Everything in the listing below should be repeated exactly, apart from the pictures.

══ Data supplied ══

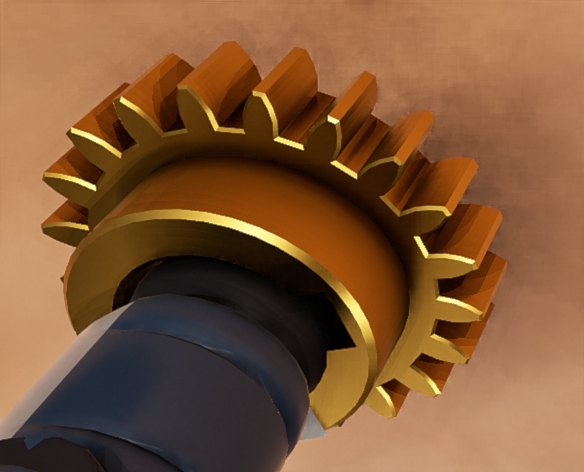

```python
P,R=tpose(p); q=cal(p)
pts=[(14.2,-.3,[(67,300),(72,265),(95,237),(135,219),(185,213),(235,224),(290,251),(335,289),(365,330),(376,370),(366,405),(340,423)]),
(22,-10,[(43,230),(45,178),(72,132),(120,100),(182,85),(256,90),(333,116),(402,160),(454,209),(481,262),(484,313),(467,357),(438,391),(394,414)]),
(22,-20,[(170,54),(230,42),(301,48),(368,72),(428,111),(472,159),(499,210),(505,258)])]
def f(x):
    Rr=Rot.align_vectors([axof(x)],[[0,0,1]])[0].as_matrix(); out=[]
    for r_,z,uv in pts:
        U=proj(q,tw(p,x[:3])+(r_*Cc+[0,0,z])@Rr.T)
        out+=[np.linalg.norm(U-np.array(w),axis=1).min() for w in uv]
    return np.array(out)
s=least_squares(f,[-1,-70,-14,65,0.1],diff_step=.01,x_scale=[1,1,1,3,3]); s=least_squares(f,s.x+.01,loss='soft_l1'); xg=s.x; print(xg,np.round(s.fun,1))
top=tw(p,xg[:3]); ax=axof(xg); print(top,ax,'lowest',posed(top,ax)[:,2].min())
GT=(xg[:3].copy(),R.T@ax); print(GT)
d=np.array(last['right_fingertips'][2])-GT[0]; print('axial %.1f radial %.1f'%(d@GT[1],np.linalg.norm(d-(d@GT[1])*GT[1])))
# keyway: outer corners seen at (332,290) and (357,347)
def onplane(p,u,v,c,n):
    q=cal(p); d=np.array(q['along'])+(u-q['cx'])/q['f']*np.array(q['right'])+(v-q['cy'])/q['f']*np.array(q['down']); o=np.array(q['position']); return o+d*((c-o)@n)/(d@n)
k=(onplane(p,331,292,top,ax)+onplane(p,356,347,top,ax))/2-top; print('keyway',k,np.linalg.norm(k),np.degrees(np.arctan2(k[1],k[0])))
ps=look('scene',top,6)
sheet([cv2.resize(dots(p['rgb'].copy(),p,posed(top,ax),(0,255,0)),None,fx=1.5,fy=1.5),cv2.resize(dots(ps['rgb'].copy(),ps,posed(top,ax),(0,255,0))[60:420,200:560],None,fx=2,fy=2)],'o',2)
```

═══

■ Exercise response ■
```python
P,R=tpose(p); q=cal(p)
pts=[(14.2,-.3,[(67,300),(72,265),(95,237),(135,219),(185,213),(235,224),(290,251),(335,289),(365,330),(376,370),(366,405),(340,423)]),
(22,-10,[(43,230),(45,178),(72,132),(120,100),(182,85),(256,90),(333,116),(402,160),(454,209),(481,262),(484,313),(467,357),(438,391),(394,414)]),
(22,-20,[(170,54),(230,42),(301,48),(368,72),(428,111),(472,159),(499,210),(505,258)])]
def f(x):
    Rr=Rot.align_vectors([axof(x)],[[0,0,1]])[0].as_matrix(); out=[]
    for r_,z,uv in pts:
        U=proj(q,tw(p,x[:3])+(r_*Cc+[0,0,z])@Rr.T)
        out+=[np.linalg.norm(U-np.array(w),axis=1).min() for w in uv]
    return np.array(out)
s=least_squares(f,[-1,-70,-14,65,0.1],diff_step=.01,x_scale=[1,1,1,3,3]); s=least_squares(f,s.x+.01,loss='soft_l1'); xg=s.x; print(xg,np.round(s.fun,1))
top=tw(p,xg[:3]); ax=axof(xg); print(top,ax,'lowest',posed(top,ax)[:,2].min())
GT=(xg[:3].copy(),R.T@ax); print(GT)
d=np.array(last['right_fingertips'][2])-GT[0]; print('axial %.1f radial %.1f'%(d@GT[1],np.linalg.norm(d-(d@GT[1])*GT[1])))
# keyway: outer corners seen at (332,290) and (357,347)
def onplane(p,u,v,c,n):
    q=cal(p); d=np.array(q['along'])+(u-q['cx'])/q['f']*np.array(q['right'])+(v-q['cy'])/q['f']*np.array(q['down']); o=np.array(q['position']); return o+d*((c-o)@n)/(d@n)
k=(onplane(p,331,292,top,ax)+onplane(p,356,347,top,ax))/2-top; print('keyway',k,np.linalg.norm(k),np.degrees(np.arctan2(k[1],k[0])))
ps=look('scene',top,6)
sheet([cv2.resize(dots(p['rgb'].copy(),p,posed(top,ax),(0,255,0)),None,fx=1.5,fy=1.5),cv2.resize(dots(ps['rgb'].copy(),ps,posed(top,ax),(0,255,0))[60:420,200:560],None,fx=2,fy=2)],'o',2)
```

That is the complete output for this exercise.